John Sloan (1871-1951)
Girl, Back to Piano, 1932

John Sloan was born in the small Pennsylvania town of Lock Haven in 1871. He was a student of the Pennsylvania Academy and worked as an illustrator for the Philadelphia Inquirer and the Philadelphia Press. In 1905 Sloan moved to New York City where he also worked as an illustrator. Sloan was a member of the Ashcan school and taught at the Art Students League of NYC. He played an important role in organizing the Society for Independent Artists and served as the president for some time.
Sloan is best known for his paintings and etchings of city life and nude studies. Although Sloan preferred to depict the “common people” in his artwork, he is quoted as saying, “I never mingled with the people, and the sympathy and understanding I have for the common people as they are meanly called, I feel as a spectator of life”. Sloan’s works are part of the permanent collections of leading museums throughout the U.S.

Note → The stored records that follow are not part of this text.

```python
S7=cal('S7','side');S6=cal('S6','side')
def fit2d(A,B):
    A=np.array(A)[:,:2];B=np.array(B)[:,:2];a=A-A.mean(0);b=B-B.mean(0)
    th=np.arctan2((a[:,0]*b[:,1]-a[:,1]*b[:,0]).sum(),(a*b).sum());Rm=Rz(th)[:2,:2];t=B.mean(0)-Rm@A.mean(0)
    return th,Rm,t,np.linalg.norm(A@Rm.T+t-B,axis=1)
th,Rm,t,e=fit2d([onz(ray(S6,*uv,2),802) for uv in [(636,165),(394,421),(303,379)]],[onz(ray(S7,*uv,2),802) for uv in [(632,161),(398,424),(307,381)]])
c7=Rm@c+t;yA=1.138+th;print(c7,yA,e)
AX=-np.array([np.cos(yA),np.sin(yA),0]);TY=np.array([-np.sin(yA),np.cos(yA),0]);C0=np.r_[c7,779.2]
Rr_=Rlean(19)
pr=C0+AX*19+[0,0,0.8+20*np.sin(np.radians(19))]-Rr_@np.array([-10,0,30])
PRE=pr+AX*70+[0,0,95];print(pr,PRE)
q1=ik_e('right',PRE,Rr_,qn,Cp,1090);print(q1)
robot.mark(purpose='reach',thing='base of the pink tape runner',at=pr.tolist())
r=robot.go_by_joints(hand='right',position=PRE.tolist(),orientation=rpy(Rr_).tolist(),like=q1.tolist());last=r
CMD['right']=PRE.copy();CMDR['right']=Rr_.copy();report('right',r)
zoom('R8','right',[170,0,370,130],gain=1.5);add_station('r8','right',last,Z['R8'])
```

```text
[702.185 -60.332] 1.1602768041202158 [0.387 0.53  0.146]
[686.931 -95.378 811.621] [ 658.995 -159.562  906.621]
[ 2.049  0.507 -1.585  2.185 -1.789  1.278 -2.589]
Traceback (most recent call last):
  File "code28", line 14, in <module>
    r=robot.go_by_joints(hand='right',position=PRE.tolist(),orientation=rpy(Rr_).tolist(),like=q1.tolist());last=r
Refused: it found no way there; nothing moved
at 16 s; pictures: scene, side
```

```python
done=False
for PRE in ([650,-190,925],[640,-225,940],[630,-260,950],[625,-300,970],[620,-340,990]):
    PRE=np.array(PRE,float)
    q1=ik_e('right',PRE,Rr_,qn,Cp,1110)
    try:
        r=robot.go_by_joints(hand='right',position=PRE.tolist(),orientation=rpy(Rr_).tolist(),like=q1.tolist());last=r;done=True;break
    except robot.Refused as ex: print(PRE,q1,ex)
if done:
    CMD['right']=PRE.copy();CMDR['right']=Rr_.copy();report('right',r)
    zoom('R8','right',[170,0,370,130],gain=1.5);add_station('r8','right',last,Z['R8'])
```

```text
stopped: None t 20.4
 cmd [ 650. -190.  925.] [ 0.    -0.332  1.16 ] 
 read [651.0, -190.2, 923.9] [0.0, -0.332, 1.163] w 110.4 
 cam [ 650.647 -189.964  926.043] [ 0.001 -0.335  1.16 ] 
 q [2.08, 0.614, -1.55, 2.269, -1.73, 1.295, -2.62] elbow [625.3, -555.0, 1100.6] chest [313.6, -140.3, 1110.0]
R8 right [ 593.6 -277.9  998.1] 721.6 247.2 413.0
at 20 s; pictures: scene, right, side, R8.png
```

Girl, Back to the Piano (1932) is a typical work in his later style. Sloan taught for twenty-five years, and the subject is Gitel Kahn, a student of his at the Art Students League with whom he was romantically involved for several years during this period. Executed in tempera on panel, his medium and technique suggests a Renaissance formality in contrast to the relaxed pose of his attractive subject who looks directly at the artist with an engaged expression, her relaxed and confident gaze reveal their comfortable relationship. The artist was pleased with the resolution of the formal elements of this painting: “An excellent color tonal quality pervades this canvas. The linear texture comes and goes, here and there, and is perhaps on that account very satisfactory. The nature of the light is well expressed. The photo seems to search out the painting more than the eye does.” Kahn posed for a number of works for him, one of which the artist noted his admiration of her “warm brown torso.”